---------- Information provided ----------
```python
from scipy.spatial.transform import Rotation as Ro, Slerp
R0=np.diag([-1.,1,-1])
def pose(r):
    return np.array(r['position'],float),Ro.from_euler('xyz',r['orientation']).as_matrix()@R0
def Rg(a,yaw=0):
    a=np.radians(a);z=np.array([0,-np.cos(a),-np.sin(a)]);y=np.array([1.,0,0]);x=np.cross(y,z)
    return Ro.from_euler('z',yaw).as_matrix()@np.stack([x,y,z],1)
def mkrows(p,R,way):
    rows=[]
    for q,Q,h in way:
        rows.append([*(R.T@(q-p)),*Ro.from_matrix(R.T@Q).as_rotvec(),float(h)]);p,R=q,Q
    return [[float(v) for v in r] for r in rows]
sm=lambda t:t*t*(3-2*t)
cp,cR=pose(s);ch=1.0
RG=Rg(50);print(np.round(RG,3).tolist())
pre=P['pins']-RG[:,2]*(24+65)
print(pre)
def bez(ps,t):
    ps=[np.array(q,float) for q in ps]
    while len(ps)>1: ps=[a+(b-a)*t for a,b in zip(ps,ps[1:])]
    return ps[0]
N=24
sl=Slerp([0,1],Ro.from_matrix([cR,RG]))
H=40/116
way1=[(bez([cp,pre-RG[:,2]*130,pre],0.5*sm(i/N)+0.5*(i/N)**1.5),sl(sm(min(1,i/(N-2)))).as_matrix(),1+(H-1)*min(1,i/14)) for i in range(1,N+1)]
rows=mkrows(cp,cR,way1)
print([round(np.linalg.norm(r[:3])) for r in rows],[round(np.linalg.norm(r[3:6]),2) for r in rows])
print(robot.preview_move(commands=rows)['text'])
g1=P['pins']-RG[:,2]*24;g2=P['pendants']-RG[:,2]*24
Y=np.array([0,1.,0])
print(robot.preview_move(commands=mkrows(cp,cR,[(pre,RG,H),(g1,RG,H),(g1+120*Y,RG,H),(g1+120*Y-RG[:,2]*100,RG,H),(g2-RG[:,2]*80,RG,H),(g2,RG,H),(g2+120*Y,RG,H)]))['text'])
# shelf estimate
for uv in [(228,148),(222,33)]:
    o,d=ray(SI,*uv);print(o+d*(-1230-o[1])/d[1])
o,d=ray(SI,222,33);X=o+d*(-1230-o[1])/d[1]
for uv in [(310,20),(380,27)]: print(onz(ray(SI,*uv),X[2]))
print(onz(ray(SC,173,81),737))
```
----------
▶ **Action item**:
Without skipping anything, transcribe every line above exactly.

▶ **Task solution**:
```python
from scipy.spatial.transform import Rotation as Ro, Slerp
R0=np.diag([-1.,1,-1])
def pose(r):
    return np.array(r['position'],float),Ro.from_euler('xyz',r['orientation']).as_matrix()@R0
def Rg(a,yaw=0):
    a=np.radians(a);z=np.array([0,-np.cos(a),-np.sin(a)]);y=np.array([1.,0,0]);x=np.cross(y,z)
    return Ro.from_euler('z',yaw).as_matrix()@np.stack([x,y,z],1)
def mkrows(p,R,way):
    rows=[]
    for q,Q,h in way:
        rows.append([*(R.T@(q-p)),*Ro.from_matrix(R.T@Q).as_rotvec(),float(h)]);p,R=q,Q
    return [[float(v) for v in r] for r in rows]
sm=lambda t:t*t*(3-2*t)
cp,cR=pose(s);ch=1.0
RG=Rg(50);print(np.round(RG,3).tolist())
pre=P['pins']-RG[:,2]*(24+65)
print(pre)
def bez(ps,t):
    ps=[np.array(q,float) for q in ps]
    while len(ps)>1: ps=[a+(b-a)*t for a,b in zip(ps,ps[1:])]
    return ps[0]
N=24
sl=Slerp([0,1],Ro.from_matrix([cR,RG]))
H=40/116
way1=[(bez([cp,pre-RG[:,2]*130,pre],0.5*sm(i/N)+0.5*(i/N)**1.5),sl(sm(min(1,i/(N-2)))).as_matrix(),1+(H-1)*min(1,i/14)) for i in range(1,N+1)]
rows=mkrows(cp,cR,way1)
print([round(np.linalg.norm(r[:3])) for r in rows],[round(np.linalg.norm(r[3:6]),2) for r in rows])
print(robot.preview_move(commands=rows)['text'])
g1=P['pins']-RG[:,2]*24;g2=P['pendants']-RG[:,2]*24
Y=np.array([0,1.,0])
print(robot.preview_move(commands=mkrows(cp,cR,[(pre,RG,H),(g1,RG,H),(g1+120*Y,RG,H),(g1+120*Y-RG[:,2]*100,RG,H),(g2-RG[:,2]*80,RG,H),(g2,RG,H),(g2+120*Y,RG,H)]))['text'])
# shelf estimate
for uv in [(228,148),(222,33)]:
    o,d=ray(SI,*uv);print(o+d*(-1230-o[1])/d[1])
o,d=ray(SI,222,33);X=o+d*(-1230-o[1])/d[1]
for uv in [(310,20),(380,27)]: print(onz(ray(SI,*uv),X[2]))
print(onz(ray(SC,173,81),737))
```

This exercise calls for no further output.